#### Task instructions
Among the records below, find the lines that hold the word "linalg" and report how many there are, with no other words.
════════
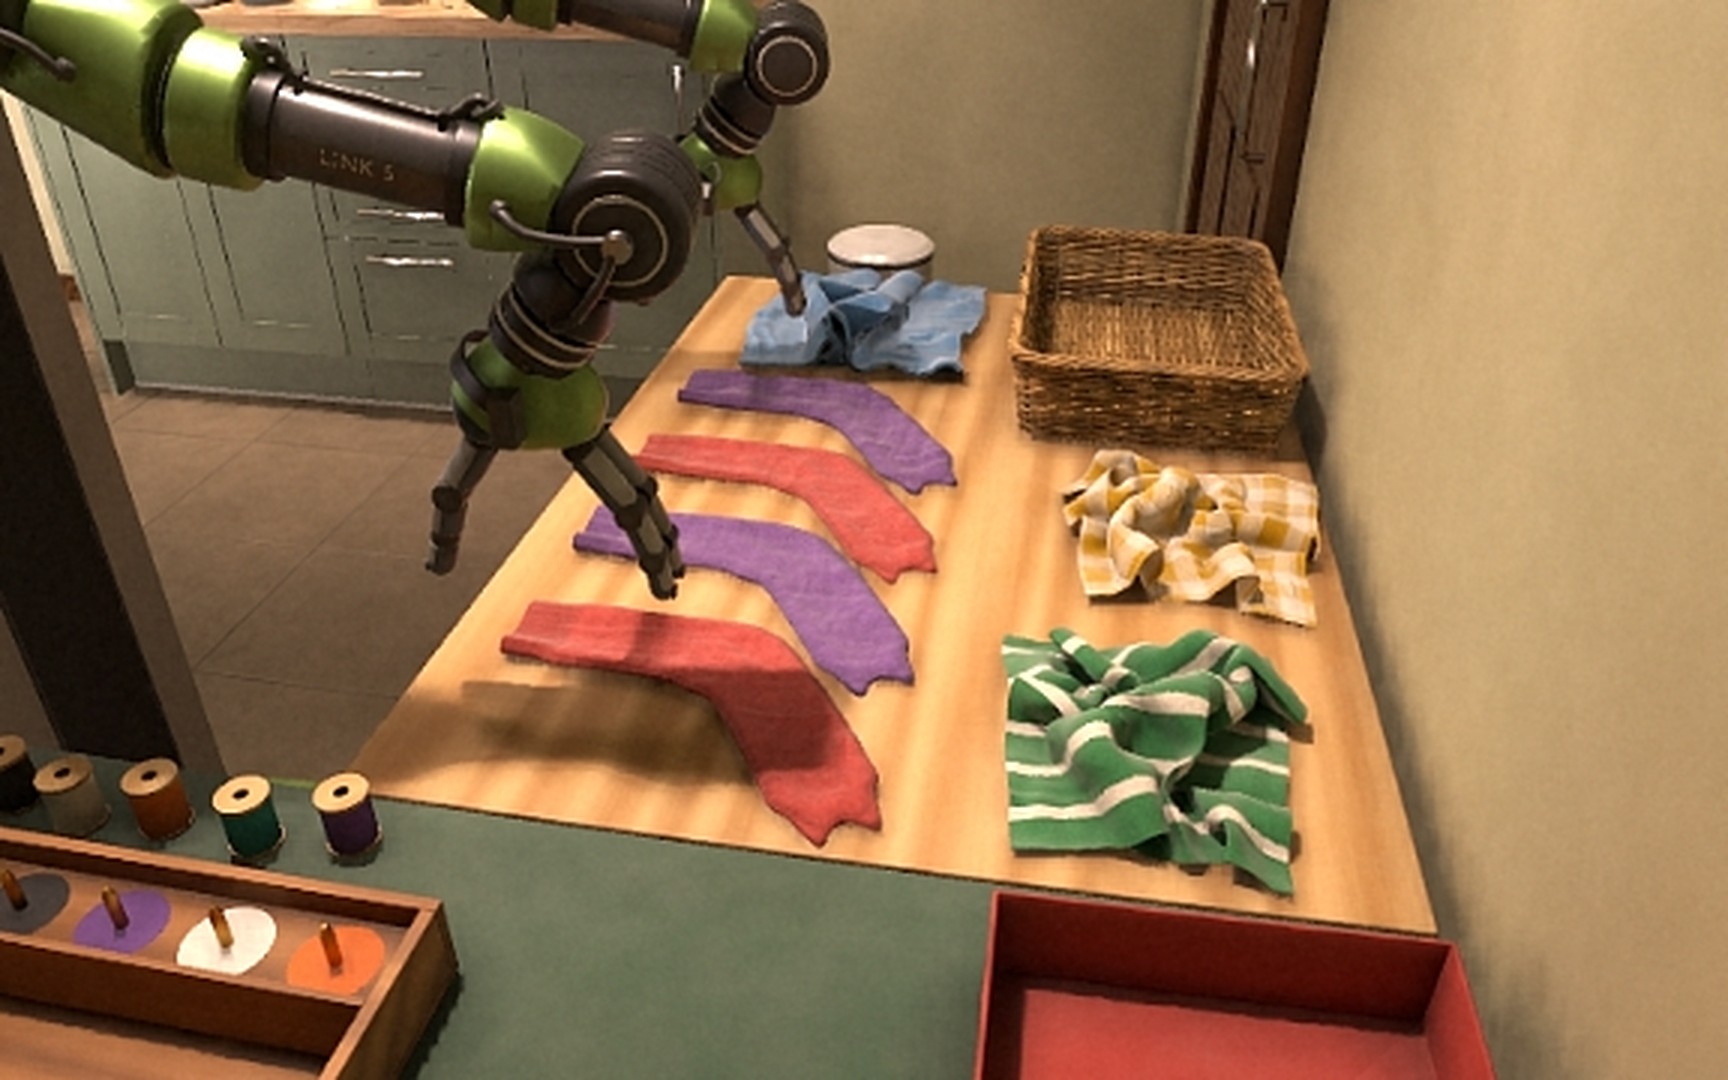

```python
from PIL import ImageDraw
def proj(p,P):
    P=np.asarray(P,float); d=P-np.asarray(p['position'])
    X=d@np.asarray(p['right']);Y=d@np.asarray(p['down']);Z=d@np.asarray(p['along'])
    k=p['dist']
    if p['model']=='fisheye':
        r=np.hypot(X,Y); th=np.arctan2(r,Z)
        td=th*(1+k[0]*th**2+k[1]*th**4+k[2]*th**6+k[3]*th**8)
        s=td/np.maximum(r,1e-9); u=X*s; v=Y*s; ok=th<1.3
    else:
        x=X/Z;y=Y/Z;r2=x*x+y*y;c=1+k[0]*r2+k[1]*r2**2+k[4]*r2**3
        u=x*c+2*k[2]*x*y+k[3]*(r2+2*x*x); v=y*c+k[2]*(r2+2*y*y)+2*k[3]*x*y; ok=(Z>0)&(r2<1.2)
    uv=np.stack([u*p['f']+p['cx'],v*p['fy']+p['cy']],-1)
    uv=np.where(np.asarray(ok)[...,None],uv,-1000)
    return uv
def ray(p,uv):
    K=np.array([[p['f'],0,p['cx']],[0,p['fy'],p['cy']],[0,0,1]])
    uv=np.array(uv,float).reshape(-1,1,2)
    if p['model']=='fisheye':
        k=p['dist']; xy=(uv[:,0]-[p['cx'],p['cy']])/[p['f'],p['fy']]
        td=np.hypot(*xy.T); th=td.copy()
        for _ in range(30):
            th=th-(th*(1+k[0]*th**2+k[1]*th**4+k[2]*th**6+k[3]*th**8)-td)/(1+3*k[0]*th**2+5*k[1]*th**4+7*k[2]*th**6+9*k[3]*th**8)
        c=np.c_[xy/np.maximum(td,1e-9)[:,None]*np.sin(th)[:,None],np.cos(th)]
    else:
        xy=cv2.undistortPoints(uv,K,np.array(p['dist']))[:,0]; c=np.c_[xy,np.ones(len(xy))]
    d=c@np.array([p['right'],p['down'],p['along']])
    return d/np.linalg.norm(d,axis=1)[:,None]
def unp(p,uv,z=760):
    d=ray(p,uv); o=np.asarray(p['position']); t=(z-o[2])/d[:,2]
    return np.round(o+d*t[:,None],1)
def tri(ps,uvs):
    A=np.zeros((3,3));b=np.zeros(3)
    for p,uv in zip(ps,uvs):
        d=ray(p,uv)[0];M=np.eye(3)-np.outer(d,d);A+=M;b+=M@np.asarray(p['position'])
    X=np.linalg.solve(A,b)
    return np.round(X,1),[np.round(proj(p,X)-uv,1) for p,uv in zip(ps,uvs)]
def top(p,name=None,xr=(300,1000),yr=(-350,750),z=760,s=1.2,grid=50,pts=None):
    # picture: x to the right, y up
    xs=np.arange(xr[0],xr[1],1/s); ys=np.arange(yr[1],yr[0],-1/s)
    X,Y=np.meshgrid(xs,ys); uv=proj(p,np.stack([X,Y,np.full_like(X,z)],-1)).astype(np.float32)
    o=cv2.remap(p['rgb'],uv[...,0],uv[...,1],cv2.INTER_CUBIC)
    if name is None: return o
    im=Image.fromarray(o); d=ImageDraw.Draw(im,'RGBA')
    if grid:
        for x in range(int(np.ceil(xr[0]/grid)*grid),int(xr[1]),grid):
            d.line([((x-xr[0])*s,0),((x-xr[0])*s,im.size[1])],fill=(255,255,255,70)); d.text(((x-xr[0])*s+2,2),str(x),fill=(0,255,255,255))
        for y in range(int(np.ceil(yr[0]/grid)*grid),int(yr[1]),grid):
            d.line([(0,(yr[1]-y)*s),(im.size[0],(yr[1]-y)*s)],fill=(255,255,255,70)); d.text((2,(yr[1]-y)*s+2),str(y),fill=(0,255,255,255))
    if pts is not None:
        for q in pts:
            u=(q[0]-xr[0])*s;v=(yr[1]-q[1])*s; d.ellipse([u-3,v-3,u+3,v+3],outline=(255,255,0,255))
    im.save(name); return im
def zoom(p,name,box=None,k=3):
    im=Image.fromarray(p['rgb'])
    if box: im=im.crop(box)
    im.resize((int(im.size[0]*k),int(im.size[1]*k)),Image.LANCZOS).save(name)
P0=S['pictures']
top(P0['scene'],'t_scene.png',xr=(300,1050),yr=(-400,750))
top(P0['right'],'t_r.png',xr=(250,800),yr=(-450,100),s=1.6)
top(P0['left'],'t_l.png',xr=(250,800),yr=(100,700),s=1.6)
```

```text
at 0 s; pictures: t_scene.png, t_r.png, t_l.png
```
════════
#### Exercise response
2